Ricorre oggi l’anniversario della scomparsa di Mario Magnotta (Pieve di Teco, 14 ottobre 1942 – L’Aquila, 4 gennaio 2009), una figura oggi in parte dimenticata ma seminale nella nascita dell’immaginario collettivo della cultura memetica italiana.

Magnotta era un bidello in un istituto tecnico, il commerciale “Rendina” dell’Aquila ed era divenuto vittima di alcuni scherzi telefonici ovviamente da condannare sotto un profilo etico, ma innegabilmente particolarmente riusciti e dimostranti, nella perversa malvagità degli adolescenti, un guizzo di genuina creatività, fors’anche ahimé dei tratti di genio.

Fin qui, nulla di speciale: una tradizione scolastica in più sensi, che affonda le sue radici nelle origini della nostra letteratura. Il Calandrino del Boccaccio non è un bidello, d’accordo, ma uno sciocco borghese qualunque nella Firenze del ‘300; ma gli scherzoni che gli combinano gli scioperati artistoidi Bruno e Buffalmacco potrebbero essere negli annali segreti di varie scuole (il secondo, un reale pittore dell’epoca, potrebbe essere paradossalmente il padre occulto di Topolino, come scrissi su Nerdcore): gli fanno credere di trovare una pietra magica che rende invisibili, di essere divenuto incinto, lo spacciano per mentitore facendogli fallire una ordalia sacra – l’ostia che deve ingurgitare è imbastita di materiali immangiabili.

E se ci spostiamo negli anni ’80, due moderni Bruno e Buffalmacco come Colasanti e Zanardi ne combinano di ben peggiori ai danni del bidello spione di “Giallo scolastico”: Zanardi ne seduce la figlia e minaccia di renderlo nonno prima del tempo (e gli va ancora bene, perché Zanardi – maschera fantastica del fumetto italiano – lascia una scia di morti nei suoi scherzi criminali ben oltre i limiti perfino della goliardia medioevale).

Ma torniamo al Magnotta: il primo scherzo epico è quello della Lavatrice, dove due scapestrati studenti gli fanno credere – con supercazzole degne della miglior commedia dell’arte – di aver dei terribili problemi legali sul suo elettrodomestico per via di oscure clausole e cavilli.

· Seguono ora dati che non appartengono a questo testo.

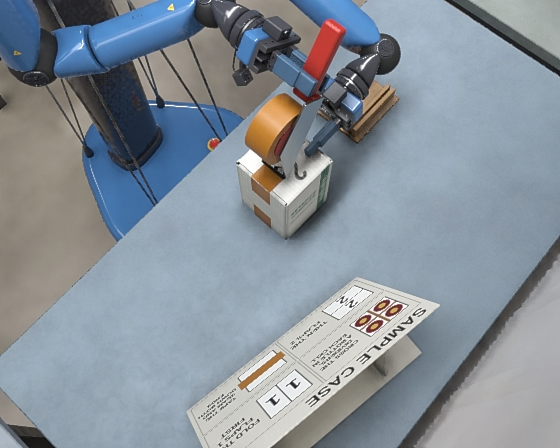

Siamo nel 1987, e a questo ne seguirono molti altri: subito gli scherzi rimasero confinati a un ambito locale e sotterraneo, ma poi iniziarono a circolare in audiocassetta, sopravvivendo quanto bastava per raggiungere la nascita dell’internet italiano, nei primi anni ’90.

Con l’arrivo di internet il fenomeno Magnotta esplode, trasformandolo in un vero e proprio “case study” sulla fama estemporanea e vertiginosa garantita dalla rete. Ben prima che la parola “viralità” venga pronunciata dal primo esperto di marketing. Nel sito internet che ne ricorda la figura, esso stesso un pezzo d’antiquariato dell’internet com’era, si trovano foto di lui da giovane, strette di mano con ragazzi giunti in pellegrinaggio e in generale un sentimento di affetto per l’uomo che prima di Germano Mosconi ha insegnato a bestemmiare a un sacco di ragazzi che si tenevano la pancia dal ridere.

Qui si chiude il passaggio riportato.